On 19 May, with a heavy heart, I said “Goodbye” to Germany. After living there for 5 years, I knew I would miss the following the most:

* Good friends ~ both German and American.

* The close bonds of the Army family.

* Everyone being OK with having a beer at 9am after a 10k wandertag.

* The autobahn.

* The pristine environment .

* Traveling through Europe without jet-lag.

* Efficient and economical mass transit.

Of course, there is so much more I will miss.

Logan and I flew from Frankfurt to Chicago where we met up with my John. Then it was onto Guam, via a 5-night stay in Honolulu. Since Hawaii is the closest Army post to Guam, John in-processed while we were there. Yeah, I know ~ tough assignment. I was hoping Hawaii would give us a chance to ease into island life but the weather was actually cool and we were so jet-lagged we didn’t know if we were coming or going. We did have a gorgeous room at the Outrigger Reef on Waikiki for three nights and then at the Hale Koa AFRC the last two nights. I highly recommend both when you are in Waikiki.

While in Honolulu, I got the chance to have dinner with one of my favorite couples of all time. They were neighbors of my family when we lived in Puerto Rico many, many years ago. My Dad and Perry were very good friends and my sister and I would babysit for their son, Eric. Ironically, Eric was in town visiting with his wife and HIS son. OK, it did make me feel a little old seeing the “baby” I used to sit for with a son of his own, but hey, I was a young(!) babysitter at the time. Anyway, I can’t say enough about Eric’s parents ~ they are so nice and so interesting to be around. I’ve truly been blessed in all my travels to have met the most wonderful people. The trick is to staying in touch with all of them ~ thankful for all the social media outlets which make it easier and easier.
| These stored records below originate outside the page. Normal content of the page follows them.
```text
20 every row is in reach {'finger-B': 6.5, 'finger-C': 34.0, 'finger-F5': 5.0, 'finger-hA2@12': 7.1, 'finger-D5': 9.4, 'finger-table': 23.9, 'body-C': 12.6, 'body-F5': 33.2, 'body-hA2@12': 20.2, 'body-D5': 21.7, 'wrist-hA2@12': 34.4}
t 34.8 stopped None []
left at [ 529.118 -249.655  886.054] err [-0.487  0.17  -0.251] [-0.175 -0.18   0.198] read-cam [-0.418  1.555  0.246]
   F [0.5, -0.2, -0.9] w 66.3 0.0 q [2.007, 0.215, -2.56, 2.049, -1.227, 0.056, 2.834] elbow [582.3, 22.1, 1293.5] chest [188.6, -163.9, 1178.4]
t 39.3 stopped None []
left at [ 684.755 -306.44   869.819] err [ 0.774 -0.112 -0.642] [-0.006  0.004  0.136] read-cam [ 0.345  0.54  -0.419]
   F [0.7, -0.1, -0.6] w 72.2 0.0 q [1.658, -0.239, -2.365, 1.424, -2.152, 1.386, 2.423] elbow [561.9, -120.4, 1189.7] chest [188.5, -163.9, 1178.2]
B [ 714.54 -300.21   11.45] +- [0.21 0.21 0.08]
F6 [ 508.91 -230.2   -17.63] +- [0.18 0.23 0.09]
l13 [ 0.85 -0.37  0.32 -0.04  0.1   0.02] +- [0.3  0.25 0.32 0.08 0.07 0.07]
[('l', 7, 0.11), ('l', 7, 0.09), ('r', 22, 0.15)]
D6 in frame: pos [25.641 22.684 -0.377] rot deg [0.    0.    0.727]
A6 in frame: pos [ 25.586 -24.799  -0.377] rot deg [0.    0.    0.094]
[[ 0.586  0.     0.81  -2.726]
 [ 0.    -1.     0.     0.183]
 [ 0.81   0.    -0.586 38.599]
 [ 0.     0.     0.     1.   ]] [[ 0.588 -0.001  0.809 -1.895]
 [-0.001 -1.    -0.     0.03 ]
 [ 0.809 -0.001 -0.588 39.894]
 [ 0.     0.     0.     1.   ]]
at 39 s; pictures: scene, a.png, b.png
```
After departing Honolulu for the 7.5 hour flight, we ended up in Guam still jet-lagged, sleep deprived, and HOT. Getting off the plane in Guam felt like opening an oven at 450 degrees. I have to say the only other time I felt that same sensation was getting off the plane in Memphis, TN ~ in August ~ after traveling in from Jackson, WY.

We were greeted at the airport by John’s entire team from the University of Guam which was so nice of them since it was a Friday night. They made us feel so welcome. Let the new island adventures begin!